I think we had bumps during the road of getting there, but the strategic area we’ve ended up with is more important than the bumps. The area we’re getting into right now is the starting gate of probably what’s going to be the single-largest change in global media. I think you’re going to have the combination of global networks coming together in distribution, you’re going to have the shift from linear TV on a global basis to IP TV and you’re going to have what I think is going to be the most fundamental shift — you’re going to go from a 2 billion smartphone scale to 4 billion in the next couple of years.

And each one of those smartphones is going to get smarter, and they’re going to turn into machines, and you’re basically going to have 4 billion people walking the planet with cable boxes in their pockets. That’s what I’m excited for. That’s why I’m here, that’s why I think the Verizon deal is a good idea and that’s why I think we’re just getting started.

TechCrunch: You’ve said you’re planning to stick around.

Armstrong: I signed a contract with Verizon, a long-term contract. I’m staying, I told them I’m staying, they’ve told me they want me to stay.

TechCrunch: Can you say how long-term the contract is?

Armstrong: It’s multiple years.

TechCrunch: Is the deal at the point where AOL would not entertain other offers?
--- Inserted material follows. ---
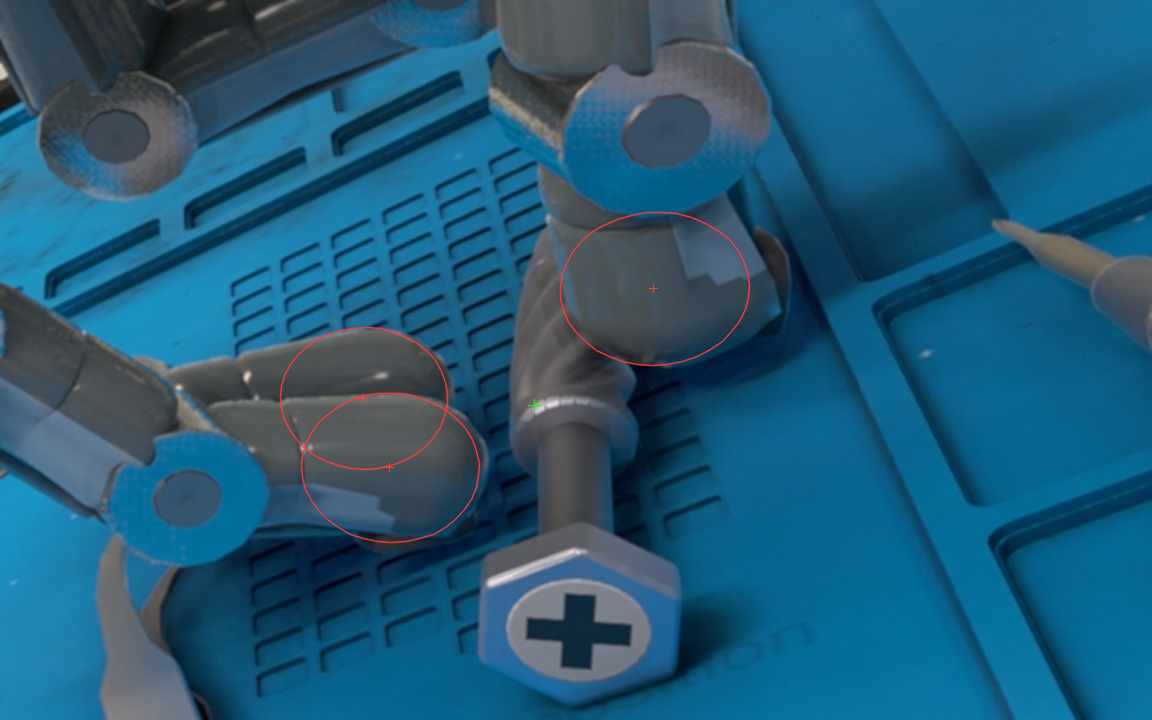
There’s speculation that there could be a bidding war with other companies.

Armstrong: Our board has decided to do the Verizon deal because they felt it was right for shareholders. If you look at our track record with shareholders, we basically beat the S&P 500, based on this deal, for the last five years. We returned cash to shareholders, we shrunk the equity base, we’ve been a very very shareholder-friendly company.
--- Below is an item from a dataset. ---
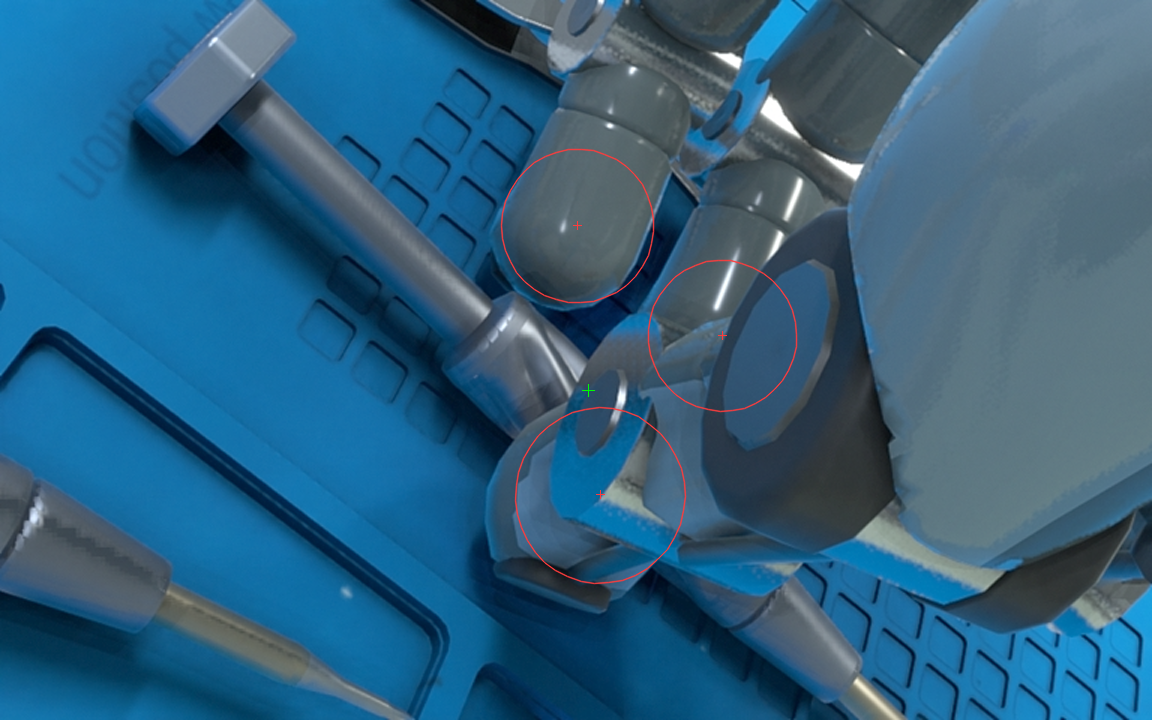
This deal, we feel, is the right deal to go forward. In the go-forward scenario, we plan on doing the deal with Verizon — and as a public company, there are fiduciary obligations. But our goal, plan and what we’re working towards is the closing of this transaction with Verizon.

TechCrunch: Anything more you want to say about what the deal will mean for TechCrunch specifically?

Armstrong: For TechCrunch, I think it fits into the mega trends. If you look at tech, it’s only getting more important. You have every major company in the world, every household in the world, every car in the world, adding more technology, and I think TechCrunch is at the epicenter of that. If you look at the events TechCrunch does, if you look at our partnerships we’ve done around TechCrunch, I think TechCrunch is going to become a bigger, more mobile, more video and more global brand based on this deal. I love TechCrunch and I’m excited to see it grow and flourish.

What’s the reaction [from the TechCrunch team]?

TechCrunch: It’s a wait-and-see approach. If this means more resources and distribution, great. But [nervous laugh] editorial independence is important to us and hopefully we don’t get sold off to somebody else in a few months.

Armstrong: TechCrunch is not getting sold off. There will be editorial independence. And from a distribution and resource standpoint, it’s probably the most exciting deal we could have done.